The cellulolytic enzyme activity-suppressed strain was cultured at 28 ° C. on a potato dextrose agar medium, and stored at 4 ° C. Five sections of this plate punched out with a cork borer with a diameter of 5 mm were prepared in glucose peptone medium (glucose 3%, polypeptone 1%, KH ₂ PO ₄ 0.15%, MgSO ₄ 0.05%, pH 5 with phosphoric acid. In a 300 ml Erlenmeyer flask containing 100 ml each, and cultured with shaking at 28 ° C. and 100 rpm for 1 week. After the cultivation, the cells were filtered off, and the medium remaining in the cells was washed with sterilized water. The microbial cells were pulverized for 45 seconds together with sterilized water with a Waring blender, and inoculated so that the dry weight of the microbial cells was 5 mg on a 1-kg conifer larch chip. After inoculation, the mixture was stirred well so that the bacteria spread throughout. The culture was carried out by static culture for 2 weeks with aeration at 28 ° C. Saturated water vapor was aerated as needed so that the moisture content of the chip was 40 to 65%. The amount of ventilation when venting was 0.01 vvm per chip.
The chip dry weight before and after the treatment was measured, and the chip yield was calculated using the following formula.
(Absolute dry weight after treatment) / (absolute dry weight before treatment) × 100
The results are shown in Table 3.
20g dry weight of wood chips after fungus treatment was pulverized using a laboratory wheelie pulverizer (Yoshida Seisakusho, Tokyo, Japan) for the production of wood flour. Measurement was performed using a meter (model 3141).
The results are shown in Table 6.
The obtained wood flour was also measured for particle size distribution using a sieving machine.
The results are shown in Table 4.

[Comparative Example 1]
Grinding treatment of eucalyptus and globulas chips not treated with fungus Eucalyptus and globulas chips not treated with fungi were subjected to aeration treatment so as to be 0.01 vvm for 2 weeks, and crushed using a wheelie mill as in Example 1. And the amount of power and the particle size distribution were measured. The results are shown in Table 5 and Table 2.
As described above, it is possible to reduce by about 20% in order to obtain biomass of a size required for biomass co-fired thermal power generation. Moreover, the yield fall of biomass could also be suppressed by using a cellulolytic enzyme activity suppression strain.

[Comparative Example 2]
Grinding treatment of larch chips not treated with bacteria Only lather treatment was performed so that larch chips not treated with bacteria were 0.01 vvm for 2 weeks, and crushing was performed using a Wiley type grinder in the same manner as in Example 3. The amount of power and the particle size distribution were measured. The results are shown in Table 6 and Table 4.

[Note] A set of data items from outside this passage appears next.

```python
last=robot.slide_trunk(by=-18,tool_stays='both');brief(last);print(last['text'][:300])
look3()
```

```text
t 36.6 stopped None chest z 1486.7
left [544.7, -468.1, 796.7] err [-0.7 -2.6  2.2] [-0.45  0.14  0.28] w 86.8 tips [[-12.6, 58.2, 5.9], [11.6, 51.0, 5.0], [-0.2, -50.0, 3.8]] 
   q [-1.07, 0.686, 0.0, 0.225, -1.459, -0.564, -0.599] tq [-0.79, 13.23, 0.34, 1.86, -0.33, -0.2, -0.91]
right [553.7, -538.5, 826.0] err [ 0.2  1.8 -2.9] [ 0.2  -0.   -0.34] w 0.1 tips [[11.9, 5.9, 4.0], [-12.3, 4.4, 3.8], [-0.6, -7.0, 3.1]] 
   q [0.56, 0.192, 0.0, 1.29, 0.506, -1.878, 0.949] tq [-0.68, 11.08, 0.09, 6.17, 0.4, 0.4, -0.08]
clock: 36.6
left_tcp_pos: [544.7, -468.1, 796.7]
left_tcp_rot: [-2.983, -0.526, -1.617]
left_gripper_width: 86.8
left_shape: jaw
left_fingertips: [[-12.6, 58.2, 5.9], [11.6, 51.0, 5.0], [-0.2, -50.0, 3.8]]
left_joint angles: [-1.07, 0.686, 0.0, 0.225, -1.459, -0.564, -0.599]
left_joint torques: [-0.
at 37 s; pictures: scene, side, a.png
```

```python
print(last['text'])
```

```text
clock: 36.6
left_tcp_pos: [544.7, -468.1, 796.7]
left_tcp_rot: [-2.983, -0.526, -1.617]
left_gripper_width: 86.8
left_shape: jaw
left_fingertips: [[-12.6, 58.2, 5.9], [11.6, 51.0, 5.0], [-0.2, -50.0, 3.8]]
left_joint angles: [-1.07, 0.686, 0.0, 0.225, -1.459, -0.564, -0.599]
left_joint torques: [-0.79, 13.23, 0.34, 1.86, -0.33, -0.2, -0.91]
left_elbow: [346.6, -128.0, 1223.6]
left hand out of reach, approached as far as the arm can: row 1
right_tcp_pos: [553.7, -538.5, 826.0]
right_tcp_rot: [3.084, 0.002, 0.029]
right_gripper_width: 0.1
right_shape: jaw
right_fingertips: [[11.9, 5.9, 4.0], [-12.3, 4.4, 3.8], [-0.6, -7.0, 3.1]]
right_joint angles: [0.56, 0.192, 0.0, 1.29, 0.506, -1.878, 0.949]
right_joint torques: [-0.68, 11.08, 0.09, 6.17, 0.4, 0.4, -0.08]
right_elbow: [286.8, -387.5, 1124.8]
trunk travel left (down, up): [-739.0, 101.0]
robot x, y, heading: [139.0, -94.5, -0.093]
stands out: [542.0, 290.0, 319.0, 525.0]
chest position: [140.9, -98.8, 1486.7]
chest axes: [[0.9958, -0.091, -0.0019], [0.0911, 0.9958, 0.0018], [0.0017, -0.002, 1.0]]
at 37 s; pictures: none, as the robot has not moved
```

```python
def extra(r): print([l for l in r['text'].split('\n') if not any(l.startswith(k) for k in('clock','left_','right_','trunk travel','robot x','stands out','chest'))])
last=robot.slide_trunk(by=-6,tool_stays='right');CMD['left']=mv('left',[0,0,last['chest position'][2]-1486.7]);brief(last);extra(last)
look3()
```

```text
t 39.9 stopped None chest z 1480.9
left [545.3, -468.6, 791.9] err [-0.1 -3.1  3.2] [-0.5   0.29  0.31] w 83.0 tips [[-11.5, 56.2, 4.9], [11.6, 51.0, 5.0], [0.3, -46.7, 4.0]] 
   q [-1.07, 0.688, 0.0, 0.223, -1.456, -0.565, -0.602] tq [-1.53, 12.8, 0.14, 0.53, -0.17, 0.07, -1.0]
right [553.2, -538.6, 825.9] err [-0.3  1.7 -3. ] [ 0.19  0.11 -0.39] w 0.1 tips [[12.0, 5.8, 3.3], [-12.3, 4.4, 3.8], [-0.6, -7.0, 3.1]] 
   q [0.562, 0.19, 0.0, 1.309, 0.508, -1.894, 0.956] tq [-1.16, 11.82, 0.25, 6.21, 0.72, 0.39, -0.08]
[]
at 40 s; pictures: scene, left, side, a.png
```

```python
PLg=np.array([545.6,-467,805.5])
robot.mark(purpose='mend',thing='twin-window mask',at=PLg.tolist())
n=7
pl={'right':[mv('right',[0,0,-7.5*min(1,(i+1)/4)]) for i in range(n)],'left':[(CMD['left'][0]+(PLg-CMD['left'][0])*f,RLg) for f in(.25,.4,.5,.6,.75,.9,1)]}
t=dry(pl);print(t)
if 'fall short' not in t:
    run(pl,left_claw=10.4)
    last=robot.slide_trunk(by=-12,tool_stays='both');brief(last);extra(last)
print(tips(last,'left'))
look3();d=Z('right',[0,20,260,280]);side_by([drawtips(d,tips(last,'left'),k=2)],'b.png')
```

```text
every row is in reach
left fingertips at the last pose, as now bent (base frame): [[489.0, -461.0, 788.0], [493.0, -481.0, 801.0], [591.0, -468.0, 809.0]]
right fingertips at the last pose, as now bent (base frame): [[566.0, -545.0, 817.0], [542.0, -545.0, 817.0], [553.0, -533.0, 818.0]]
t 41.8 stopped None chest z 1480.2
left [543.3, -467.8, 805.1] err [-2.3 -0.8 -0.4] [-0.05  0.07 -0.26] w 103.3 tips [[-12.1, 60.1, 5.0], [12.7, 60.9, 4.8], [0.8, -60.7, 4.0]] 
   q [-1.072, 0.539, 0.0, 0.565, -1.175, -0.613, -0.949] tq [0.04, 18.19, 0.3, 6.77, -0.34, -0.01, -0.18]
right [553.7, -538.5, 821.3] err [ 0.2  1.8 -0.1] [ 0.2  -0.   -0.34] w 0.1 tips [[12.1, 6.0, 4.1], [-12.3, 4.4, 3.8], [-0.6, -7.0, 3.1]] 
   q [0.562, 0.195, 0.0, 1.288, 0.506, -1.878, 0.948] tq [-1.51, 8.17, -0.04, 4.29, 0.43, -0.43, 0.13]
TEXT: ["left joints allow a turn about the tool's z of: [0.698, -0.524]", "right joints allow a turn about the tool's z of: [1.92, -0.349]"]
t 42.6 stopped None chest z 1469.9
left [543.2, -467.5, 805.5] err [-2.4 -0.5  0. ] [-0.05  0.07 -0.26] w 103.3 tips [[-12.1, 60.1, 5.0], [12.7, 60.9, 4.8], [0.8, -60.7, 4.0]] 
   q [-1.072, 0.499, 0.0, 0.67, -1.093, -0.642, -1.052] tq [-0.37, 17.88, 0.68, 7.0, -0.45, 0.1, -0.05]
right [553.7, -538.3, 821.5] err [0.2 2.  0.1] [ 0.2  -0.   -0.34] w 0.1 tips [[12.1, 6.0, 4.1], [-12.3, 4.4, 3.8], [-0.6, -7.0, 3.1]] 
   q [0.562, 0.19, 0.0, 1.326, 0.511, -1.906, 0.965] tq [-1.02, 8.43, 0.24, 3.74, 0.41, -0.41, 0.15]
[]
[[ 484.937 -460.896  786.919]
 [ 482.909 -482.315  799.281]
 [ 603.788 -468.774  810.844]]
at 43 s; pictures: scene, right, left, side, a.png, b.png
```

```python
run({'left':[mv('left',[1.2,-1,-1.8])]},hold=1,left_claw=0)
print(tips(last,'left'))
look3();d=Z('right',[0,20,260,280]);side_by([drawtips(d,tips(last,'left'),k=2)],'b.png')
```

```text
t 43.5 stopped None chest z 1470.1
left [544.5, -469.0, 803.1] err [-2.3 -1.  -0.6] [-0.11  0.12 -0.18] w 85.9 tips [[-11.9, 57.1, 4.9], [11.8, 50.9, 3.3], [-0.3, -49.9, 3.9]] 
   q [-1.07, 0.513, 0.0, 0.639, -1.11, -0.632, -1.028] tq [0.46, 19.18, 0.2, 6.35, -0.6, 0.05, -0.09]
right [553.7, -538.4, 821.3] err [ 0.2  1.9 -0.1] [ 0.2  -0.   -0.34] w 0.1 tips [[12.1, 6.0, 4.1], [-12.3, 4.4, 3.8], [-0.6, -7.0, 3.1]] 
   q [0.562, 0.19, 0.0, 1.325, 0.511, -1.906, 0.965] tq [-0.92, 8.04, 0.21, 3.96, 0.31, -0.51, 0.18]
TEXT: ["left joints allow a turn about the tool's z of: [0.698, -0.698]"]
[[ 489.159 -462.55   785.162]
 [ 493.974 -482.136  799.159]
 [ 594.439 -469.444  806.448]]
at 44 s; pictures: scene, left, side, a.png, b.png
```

  As described above, pulverization energy could be reduced not only for hardwoods but also for conifers.

Woody biomass can be pretreated with microorganisms, and can be used in technologies for reducing the pulverization energy of woody biomass during biomass energy production by co-firing or gasification or saccharification pretreatment by sulfuric acid hydrolysis.

Claims (3)

  A pretreatment method for woody biomass that requires grinding using white rot fungi having lignin resolution.   The biomass pretreatment method according to claim 1, wherein the white rot fungus is Alagekawaratake. The biomass pretreatment method according to claim 2, wherein the mushroom mushroom is a mushroom mushroom strain with suppressed cellulolytic enzyme activity.